Gengis Khan, vivo fosse, morreria de inveja. Sun-Tzu, em "A Arte da Guerra", comeria sua obra.

Na antessala do velho barracão adaptado para abrigar o cinema com as exibições quinzenais, coroando um espelho que mal e mal refletia o foco de uma só lâmpada, dois cartazes bem descoloridos com Clark Gable e Lana Turner, lado a lado, adornavam a entrada.

O filme mais recente, chegado no ônibus das dezoito e trinta, com a sessão prevista para as dezenove horas, foi o Corcunda de Notre Dame, estrelado pelo Quasímodo e a belíssima Esmeralda, cuja plástica e beleza destroçaram os corações e alimentaram inconfessáveis pensamentos na maioria dos homens da cidade.

As mulheres, percebendo o interesse despertado e os cochichos dos maridos que, à boca pequena, comentavam certos detalhes da atriz, no dia seguinte escondiam suas mãos com as unhas nas cutículas roídas pelo ciúme. Aquilo é vagabunda de cinema, diziam com um muxoxo de despeito.

Transcorridos dois ou três dias com o habitual marasmo, eis que surge na avenida descalçada, sol ainda a pino, um bumbo cadenciado e a estridente corneta sob o brado gutural de um fantasiado animador.

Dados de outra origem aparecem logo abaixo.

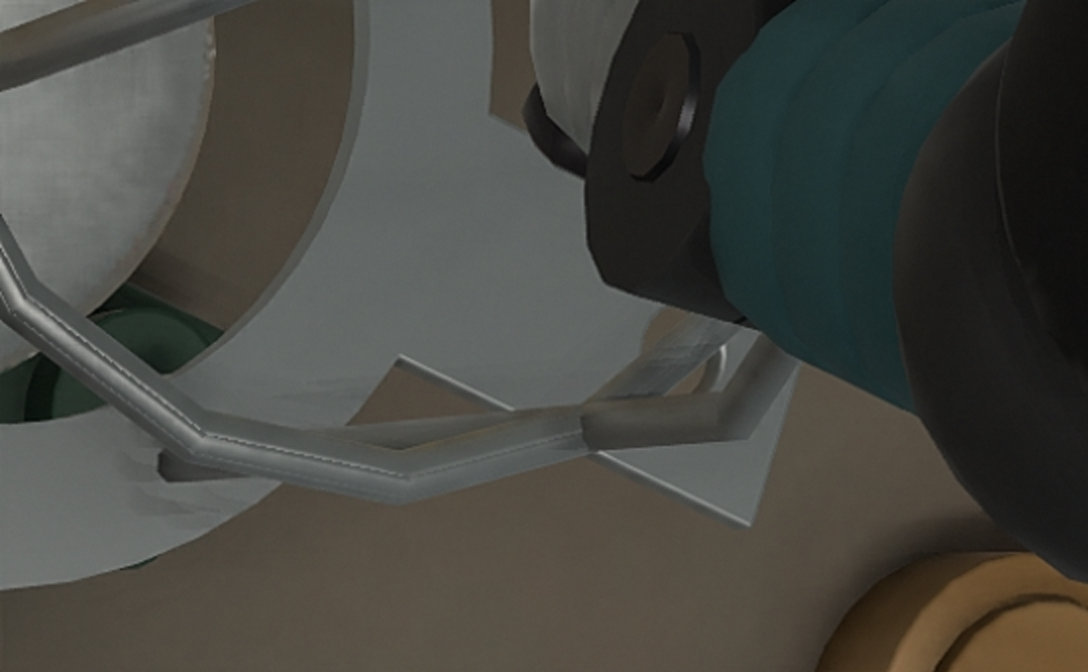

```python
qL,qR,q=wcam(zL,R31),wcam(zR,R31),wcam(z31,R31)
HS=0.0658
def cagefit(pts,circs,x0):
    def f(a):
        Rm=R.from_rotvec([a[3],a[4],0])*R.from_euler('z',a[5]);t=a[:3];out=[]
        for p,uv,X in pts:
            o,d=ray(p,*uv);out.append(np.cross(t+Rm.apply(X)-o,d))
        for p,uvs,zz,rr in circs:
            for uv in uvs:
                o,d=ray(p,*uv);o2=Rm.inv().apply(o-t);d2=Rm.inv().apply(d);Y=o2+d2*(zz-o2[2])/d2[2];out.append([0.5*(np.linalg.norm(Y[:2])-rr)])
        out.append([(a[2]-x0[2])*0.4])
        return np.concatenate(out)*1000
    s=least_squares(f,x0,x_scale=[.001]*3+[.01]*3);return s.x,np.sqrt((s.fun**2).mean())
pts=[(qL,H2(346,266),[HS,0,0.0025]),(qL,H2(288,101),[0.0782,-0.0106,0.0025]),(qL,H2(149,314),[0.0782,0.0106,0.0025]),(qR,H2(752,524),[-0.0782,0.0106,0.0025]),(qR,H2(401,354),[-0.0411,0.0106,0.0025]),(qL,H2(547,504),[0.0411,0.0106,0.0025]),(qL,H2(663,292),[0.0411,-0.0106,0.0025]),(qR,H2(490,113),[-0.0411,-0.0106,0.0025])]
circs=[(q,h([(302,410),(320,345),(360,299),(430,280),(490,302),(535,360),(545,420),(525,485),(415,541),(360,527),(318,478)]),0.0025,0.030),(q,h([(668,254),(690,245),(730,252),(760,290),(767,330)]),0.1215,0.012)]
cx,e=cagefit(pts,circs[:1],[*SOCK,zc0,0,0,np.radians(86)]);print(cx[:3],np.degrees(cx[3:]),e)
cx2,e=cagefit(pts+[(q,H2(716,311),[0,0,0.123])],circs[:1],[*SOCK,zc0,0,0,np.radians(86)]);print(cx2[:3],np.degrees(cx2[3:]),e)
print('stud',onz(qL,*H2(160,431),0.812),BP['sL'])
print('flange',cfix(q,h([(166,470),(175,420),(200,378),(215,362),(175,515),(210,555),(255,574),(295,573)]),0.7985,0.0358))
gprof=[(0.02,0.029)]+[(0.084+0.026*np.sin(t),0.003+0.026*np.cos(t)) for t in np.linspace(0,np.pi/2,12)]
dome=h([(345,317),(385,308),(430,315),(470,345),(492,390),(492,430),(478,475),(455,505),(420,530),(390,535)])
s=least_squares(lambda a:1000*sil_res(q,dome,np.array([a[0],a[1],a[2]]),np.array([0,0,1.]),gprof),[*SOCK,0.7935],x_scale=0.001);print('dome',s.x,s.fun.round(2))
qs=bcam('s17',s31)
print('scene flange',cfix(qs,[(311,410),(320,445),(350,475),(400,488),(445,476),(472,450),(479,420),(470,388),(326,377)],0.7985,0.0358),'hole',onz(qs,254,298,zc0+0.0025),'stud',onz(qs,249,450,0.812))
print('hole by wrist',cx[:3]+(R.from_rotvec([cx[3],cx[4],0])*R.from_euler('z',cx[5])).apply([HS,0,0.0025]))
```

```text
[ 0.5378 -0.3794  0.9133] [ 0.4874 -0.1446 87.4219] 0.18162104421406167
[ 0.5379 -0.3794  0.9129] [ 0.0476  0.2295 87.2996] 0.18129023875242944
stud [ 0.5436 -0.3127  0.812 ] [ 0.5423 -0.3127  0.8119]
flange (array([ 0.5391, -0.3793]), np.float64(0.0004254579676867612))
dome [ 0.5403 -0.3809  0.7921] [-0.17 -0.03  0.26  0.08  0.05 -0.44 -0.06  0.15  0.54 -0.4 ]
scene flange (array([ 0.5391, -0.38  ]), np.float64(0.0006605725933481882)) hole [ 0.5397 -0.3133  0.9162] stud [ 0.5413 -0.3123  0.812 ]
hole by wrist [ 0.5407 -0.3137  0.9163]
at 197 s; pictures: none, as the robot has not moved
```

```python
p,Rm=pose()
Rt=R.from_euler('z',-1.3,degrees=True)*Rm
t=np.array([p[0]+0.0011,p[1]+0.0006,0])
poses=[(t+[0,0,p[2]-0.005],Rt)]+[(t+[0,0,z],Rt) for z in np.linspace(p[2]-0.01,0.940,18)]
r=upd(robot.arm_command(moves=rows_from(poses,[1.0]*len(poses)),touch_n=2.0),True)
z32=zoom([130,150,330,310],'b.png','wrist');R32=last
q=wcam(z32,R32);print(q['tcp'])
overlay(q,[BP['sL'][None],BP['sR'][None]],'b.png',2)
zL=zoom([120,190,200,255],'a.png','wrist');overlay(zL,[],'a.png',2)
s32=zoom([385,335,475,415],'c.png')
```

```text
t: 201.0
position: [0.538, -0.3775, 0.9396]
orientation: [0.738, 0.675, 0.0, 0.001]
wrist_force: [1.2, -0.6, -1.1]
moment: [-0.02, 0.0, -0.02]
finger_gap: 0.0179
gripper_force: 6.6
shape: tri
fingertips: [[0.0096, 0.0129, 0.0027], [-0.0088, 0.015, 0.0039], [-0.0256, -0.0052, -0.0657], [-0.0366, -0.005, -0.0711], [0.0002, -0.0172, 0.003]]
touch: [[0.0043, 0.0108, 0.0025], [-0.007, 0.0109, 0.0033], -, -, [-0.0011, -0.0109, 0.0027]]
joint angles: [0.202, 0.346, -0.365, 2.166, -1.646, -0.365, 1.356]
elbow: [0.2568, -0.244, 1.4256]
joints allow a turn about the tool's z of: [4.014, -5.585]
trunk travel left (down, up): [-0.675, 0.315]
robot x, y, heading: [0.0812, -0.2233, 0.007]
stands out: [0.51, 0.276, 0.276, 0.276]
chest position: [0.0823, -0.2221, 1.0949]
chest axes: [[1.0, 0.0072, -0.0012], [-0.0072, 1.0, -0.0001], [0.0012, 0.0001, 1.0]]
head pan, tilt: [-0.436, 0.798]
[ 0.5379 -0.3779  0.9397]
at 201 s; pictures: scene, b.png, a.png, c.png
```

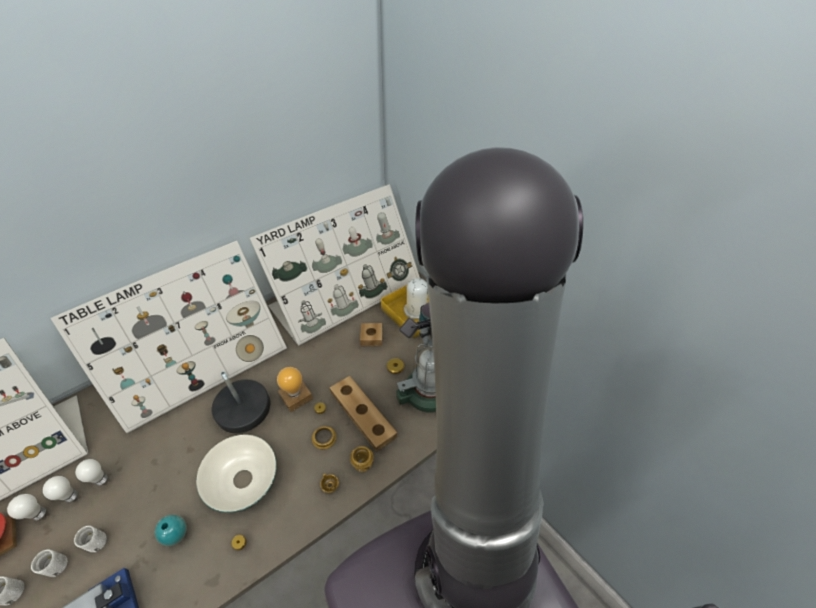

Com a boca enterrada num megafone, como num surto de apoplexia, com os olhos a sair das órbitas e as veias protuberantes no pescoço sujo emoldurado por um lenço vermelho e verde, gritava a plenos pulmões: "Respeitáaaavel Púuuublico, acaba de chegar nesta beeela e acolhedooora cidaaaade o Ciiiiiirco Irmãossssss Caruso, famoso no mundo inteiro e com artistas internacionais.

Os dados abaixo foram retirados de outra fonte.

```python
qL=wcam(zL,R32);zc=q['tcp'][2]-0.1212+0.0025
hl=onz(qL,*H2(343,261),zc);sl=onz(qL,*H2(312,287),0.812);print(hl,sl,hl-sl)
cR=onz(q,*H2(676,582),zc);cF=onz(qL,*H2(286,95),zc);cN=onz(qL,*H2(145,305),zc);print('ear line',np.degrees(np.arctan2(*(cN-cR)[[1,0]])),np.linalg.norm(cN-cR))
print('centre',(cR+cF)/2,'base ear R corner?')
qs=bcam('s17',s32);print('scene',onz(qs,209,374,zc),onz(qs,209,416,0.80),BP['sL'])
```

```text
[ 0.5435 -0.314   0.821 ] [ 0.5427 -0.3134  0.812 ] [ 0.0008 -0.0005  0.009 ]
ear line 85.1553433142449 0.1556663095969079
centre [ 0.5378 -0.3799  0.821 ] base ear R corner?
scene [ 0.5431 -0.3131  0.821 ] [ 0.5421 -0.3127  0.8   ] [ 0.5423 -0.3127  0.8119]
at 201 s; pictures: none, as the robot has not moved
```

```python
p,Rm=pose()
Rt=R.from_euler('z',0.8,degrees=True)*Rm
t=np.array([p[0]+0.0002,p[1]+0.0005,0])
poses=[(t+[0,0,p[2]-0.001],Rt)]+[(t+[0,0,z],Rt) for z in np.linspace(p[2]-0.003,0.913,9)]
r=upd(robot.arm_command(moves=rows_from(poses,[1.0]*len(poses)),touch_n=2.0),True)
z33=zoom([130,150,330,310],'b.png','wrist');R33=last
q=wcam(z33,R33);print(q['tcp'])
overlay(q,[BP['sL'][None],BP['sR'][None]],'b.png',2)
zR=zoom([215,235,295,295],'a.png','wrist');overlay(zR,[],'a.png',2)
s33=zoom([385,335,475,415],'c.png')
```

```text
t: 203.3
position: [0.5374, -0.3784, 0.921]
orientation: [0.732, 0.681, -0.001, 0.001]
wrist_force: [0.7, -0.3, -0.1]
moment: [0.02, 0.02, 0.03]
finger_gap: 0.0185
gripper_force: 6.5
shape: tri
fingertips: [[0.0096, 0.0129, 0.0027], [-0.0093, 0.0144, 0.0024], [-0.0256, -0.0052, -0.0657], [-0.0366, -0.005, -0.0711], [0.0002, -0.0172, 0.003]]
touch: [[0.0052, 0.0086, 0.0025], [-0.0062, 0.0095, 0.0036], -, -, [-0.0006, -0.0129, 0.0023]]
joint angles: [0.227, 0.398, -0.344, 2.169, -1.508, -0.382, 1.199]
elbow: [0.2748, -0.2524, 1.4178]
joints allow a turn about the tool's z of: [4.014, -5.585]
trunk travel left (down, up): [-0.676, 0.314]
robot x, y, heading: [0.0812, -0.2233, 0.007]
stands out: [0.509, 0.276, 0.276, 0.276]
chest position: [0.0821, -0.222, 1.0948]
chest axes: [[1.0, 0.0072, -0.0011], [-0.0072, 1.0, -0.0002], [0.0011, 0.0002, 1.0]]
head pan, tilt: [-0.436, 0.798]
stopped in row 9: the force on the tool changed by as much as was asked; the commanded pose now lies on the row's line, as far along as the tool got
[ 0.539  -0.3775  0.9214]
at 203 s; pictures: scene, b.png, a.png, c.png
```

Logo mais, às vinte horas, apresentaremos nosso espetáculo variado com palhaços, a atriz equilibrista chegada da Europa, o feroz leão africano, Athos o cavalo de Andaluzia, atrações diversas, sorteios, finalizando com o espetacular e inesquecível drama 'O Direito de Nascer'”.

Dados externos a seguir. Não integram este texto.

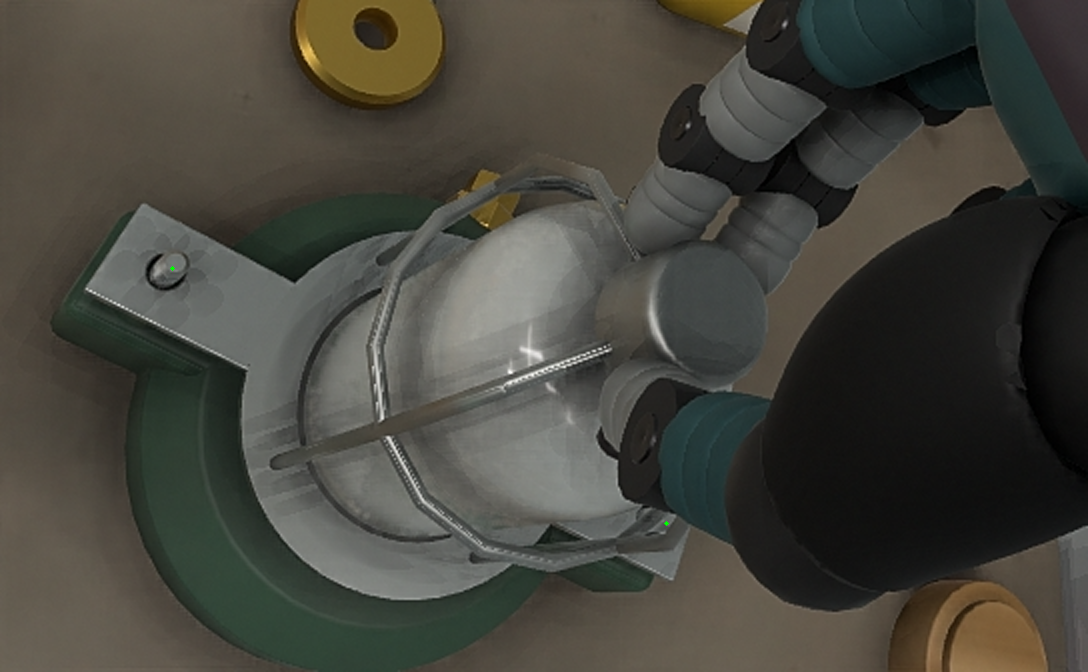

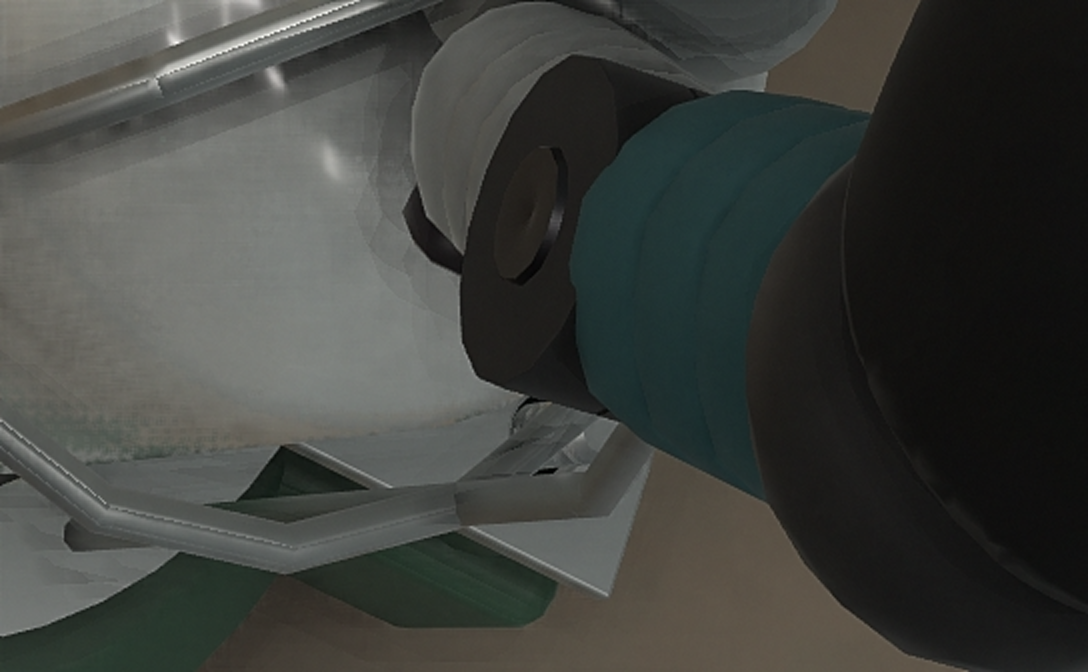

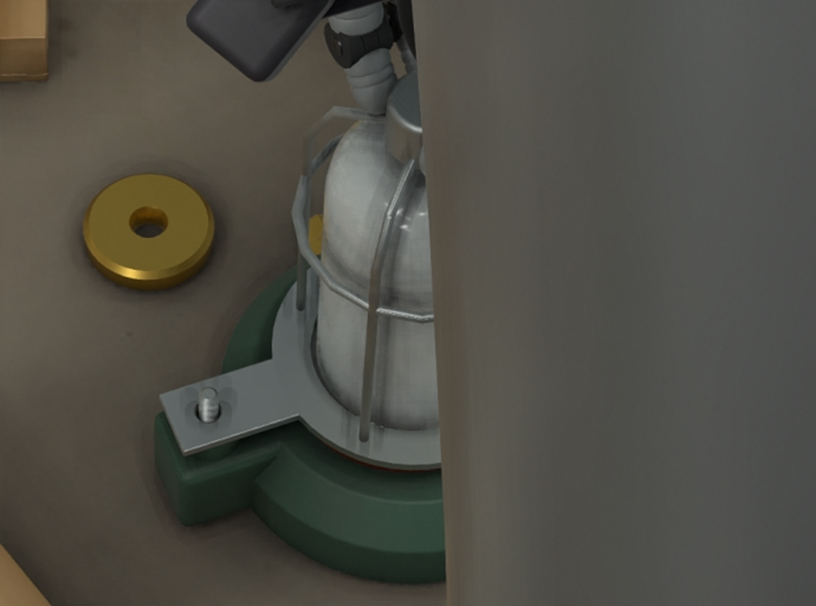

Ele era o dono e diretor do circo, um dos palhaços - o outro foi contratado recentemente e também era ajudante para a montagem e desmontagem do picadeiro e assentos - o bilheteiro e encarnava o artista principal da peça dramática. O elenco contava, ainda, com mais dois auxiliares e uma artista de corpo, idade e rosto indefinidos já há muito atropelada pelo tempo que, além da peça teatral, fazia um número de discutível equilíbrio e contracenava com o palhaço.

Tempos difíceis!

Um velho e desdentado leão, de passado distante, cochilava magro e sonolento numa carroça gradeada empurrada por dois dos artistas internacionais, pedindo em sonhos que o mundo acabasse em barranco, de sorte que morresse, pelo menos, encostado.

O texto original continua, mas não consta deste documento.